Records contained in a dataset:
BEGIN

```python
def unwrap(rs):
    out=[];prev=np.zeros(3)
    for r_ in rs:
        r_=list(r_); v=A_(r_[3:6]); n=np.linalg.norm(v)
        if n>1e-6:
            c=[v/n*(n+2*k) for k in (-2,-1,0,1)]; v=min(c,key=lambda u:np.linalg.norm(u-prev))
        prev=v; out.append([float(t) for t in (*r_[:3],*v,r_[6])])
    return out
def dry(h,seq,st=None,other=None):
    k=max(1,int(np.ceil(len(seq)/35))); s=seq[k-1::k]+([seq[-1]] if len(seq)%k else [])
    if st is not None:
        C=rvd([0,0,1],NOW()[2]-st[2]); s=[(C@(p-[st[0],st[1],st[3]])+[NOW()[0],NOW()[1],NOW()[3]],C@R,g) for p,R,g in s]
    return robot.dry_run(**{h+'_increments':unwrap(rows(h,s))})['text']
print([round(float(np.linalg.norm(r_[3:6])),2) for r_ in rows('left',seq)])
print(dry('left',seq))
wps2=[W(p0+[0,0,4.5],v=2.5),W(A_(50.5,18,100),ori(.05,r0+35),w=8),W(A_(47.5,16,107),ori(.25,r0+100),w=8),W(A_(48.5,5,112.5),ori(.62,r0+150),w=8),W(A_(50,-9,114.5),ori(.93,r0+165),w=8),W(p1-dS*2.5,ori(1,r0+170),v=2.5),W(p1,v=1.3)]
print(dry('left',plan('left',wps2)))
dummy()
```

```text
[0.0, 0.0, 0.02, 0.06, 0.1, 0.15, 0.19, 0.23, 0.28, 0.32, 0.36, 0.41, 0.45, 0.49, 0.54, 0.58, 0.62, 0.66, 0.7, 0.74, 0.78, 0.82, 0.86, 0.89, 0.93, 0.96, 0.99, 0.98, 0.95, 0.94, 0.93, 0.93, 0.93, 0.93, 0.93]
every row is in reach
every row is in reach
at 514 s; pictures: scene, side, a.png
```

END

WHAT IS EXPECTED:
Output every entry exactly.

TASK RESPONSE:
```python
def unwrap(rs):
    out=[];prev=np.zeros(3)
    for r_ in rs:
        r_=list(r_); v=A_(r_[3:6]); n=np.linalg.norm(v)
        if n>1e-6:
            c=[v/n*(n+2*k) for k in (-2,-1,0,1)]; v=min(c,key=lambda u:np.linalg.norm(u-prev))
        prev=v; out.append([float(t) for t in (*r_[:3],*v,r_[6])])
    return out
def dry(h,seq,st=None,other=None):
    k=max(1,int(np.ceil(len(seq)/35))); s=seq[k-1::k]+([seq[-1]] if len(seq)%k else [])
    if st is not None:
        C=rvd([0,0,1],NOW()[2]-st[2]); s=[(C@(p-[st[0],st[1],st[3]])+[NOW()[0],NOW()[1],NOW()[3]],C@R,g) for p,R,g in s]
    return robot.dry_run(**{h+'_increments':unwrap(rows(h,s))})['text']
print([round(float(np.linalg.norm(r_[3:6])),2) for r_ in rows('left',seq)])
print(dry('left',seq))
wps2=[W(p0+[0,0,4.5],v=2.5),W(A_(50.5,18,100),ori(.05,r0+35),w=8),W(A_(47.5,16,107),ori(.25,r0+100),w=8),W(A_(48.5,5,112.5),ori(.62,r0+150),w=8),W(A_(50,-9,114.5),ori(.93,r0+165),w=8),W(p1-dS*2.5,ori(1,r0+170),v=2.5),W(p1,v=1.3)]
print(dry('left',plan('left',wps2)))
dummy()
```

```text
[0.0, 0.0, 0.02, 0.06, 0.1, 0.15, 0.19, 0.23, 0.28, 0.32, 0.36, 0.41, 0.45, 0.49, 0.54, 0.58, 0.62, 0.66, 0.7, 0.74, 0.78, 0.82, 0.86, 0.89, 0.93, 0.96, 0.99, 0.98, 0.95, 0.94, 0.93, 0.93, 0.93, 0.93, 0.93]
every row is in reach
every row is in reach
at 514 s; pictures: scene, side, a.png
```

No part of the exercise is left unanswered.